My other message is about San Diego. For me, ours is a secret city and our narrative is bland because much of it was formed in marketing offices to promote tourism. The sooner we get down to it and get real, the better off we'll be. We are not LA's backyard as the SD Film Commission marketed us all through the 90s. We are not America's Finest City nor are we the most modest. We also aren't a sleepy beach town. So what are we? Well that's what we've got to work on and that's what I hope to open up a tiny bit with the video series.
Below are a few images from today’s shoot at the Politifest event put on by Voice of San Diego. Many thanks to Scott, Zack and the rest of their team for getting us in to shoot. This particular set up is to create a moving group portrait/moving mural. I’ll layer these portraits into a new background that is in turn created of motion layers. To see the completed videos in the series just click on the San Diego Studies tab at the top of this page.
For the techies who would like to know about the process, this is shot on a C100 in the standard cinema mode (no CLog) with standard AVCHD color.
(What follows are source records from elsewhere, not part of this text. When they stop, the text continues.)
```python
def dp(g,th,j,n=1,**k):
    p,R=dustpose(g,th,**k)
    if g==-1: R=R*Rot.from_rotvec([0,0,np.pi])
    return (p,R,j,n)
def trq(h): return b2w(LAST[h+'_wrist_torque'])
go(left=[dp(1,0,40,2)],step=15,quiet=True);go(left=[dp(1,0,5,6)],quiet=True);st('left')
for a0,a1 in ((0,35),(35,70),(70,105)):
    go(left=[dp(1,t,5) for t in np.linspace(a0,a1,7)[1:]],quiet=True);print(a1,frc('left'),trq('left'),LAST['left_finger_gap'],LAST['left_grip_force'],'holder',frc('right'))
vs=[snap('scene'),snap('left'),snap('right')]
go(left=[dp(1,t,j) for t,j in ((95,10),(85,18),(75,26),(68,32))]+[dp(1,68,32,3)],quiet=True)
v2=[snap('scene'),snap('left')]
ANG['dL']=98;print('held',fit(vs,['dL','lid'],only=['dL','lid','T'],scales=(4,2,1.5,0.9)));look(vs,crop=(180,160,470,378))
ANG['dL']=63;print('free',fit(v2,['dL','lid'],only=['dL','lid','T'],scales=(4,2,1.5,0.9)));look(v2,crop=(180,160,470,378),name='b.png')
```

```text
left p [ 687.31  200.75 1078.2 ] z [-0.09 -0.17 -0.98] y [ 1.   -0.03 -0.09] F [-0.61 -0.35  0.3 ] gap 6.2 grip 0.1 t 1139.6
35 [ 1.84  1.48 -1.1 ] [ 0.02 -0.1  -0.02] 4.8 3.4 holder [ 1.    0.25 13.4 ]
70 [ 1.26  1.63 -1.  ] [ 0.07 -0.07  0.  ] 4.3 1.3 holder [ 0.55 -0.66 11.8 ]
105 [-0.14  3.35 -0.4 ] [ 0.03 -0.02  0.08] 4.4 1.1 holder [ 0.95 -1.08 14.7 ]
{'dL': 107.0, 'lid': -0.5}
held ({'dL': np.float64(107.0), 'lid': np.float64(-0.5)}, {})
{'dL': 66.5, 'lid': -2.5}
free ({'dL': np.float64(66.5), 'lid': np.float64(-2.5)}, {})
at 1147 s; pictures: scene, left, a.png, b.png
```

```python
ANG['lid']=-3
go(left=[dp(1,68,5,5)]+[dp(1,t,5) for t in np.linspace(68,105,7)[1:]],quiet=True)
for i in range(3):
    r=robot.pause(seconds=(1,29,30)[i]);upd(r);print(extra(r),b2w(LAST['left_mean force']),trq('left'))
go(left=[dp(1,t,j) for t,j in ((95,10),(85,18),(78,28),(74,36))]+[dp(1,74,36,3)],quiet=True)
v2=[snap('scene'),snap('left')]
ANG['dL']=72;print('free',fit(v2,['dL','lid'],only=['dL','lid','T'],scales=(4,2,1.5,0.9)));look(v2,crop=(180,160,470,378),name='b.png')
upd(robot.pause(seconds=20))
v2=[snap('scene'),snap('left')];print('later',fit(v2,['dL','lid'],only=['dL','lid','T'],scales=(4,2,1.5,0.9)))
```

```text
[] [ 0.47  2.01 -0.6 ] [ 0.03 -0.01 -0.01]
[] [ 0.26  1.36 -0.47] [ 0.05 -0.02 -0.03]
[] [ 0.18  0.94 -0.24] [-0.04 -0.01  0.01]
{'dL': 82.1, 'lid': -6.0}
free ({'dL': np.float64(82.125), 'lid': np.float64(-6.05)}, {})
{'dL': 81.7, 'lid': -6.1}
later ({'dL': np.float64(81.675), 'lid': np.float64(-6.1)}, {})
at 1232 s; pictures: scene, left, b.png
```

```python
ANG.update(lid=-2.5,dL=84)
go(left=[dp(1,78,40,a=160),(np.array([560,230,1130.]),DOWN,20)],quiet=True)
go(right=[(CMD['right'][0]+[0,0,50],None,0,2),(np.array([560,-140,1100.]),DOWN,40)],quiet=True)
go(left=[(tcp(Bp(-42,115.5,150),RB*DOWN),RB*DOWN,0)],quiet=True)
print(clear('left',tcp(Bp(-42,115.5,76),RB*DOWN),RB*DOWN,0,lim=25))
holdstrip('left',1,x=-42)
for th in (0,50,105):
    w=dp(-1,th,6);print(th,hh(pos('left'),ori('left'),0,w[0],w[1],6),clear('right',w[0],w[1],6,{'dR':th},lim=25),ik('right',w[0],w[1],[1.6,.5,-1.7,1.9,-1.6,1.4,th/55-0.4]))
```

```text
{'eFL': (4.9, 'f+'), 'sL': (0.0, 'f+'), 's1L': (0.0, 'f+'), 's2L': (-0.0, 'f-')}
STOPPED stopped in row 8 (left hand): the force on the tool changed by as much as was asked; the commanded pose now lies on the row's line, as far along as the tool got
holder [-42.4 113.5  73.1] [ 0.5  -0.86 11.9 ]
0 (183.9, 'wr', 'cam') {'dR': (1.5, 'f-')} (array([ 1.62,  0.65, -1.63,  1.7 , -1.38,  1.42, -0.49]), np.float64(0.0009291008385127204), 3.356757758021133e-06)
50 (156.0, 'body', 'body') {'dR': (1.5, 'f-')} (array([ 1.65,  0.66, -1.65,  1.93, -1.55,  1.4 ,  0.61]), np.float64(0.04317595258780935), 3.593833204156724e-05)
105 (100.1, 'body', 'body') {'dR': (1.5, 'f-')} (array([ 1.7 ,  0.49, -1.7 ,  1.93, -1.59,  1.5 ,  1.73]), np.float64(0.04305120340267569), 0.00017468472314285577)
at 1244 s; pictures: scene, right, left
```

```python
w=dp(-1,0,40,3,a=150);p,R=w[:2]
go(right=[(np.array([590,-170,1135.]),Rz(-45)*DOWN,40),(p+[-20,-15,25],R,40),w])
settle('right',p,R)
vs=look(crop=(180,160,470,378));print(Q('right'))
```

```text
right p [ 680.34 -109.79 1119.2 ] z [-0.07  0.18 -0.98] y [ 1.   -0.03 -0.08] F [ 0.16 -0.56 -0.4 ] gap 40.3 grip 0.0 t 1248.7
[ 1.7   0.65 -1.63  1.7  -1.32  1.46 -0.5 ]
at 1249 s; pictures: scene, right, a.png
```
I can get away with that for this shoot because the subjects aren't moving much and I'm framing them horizontally to double or triple their resolution. This means I can choke the matted image and lose a very small portion of the individual. In the final composition each figure will be fairly small against the background so I have a ton of information to produce a well keyed figure. I wouldn't try this in any other situation though. A set up with more motion will need 4:2:2 color at the very least.
A big thanks to everyone that stopped by and endured the incredible awkwardness of being shot this way but your authenticity will speak for itself.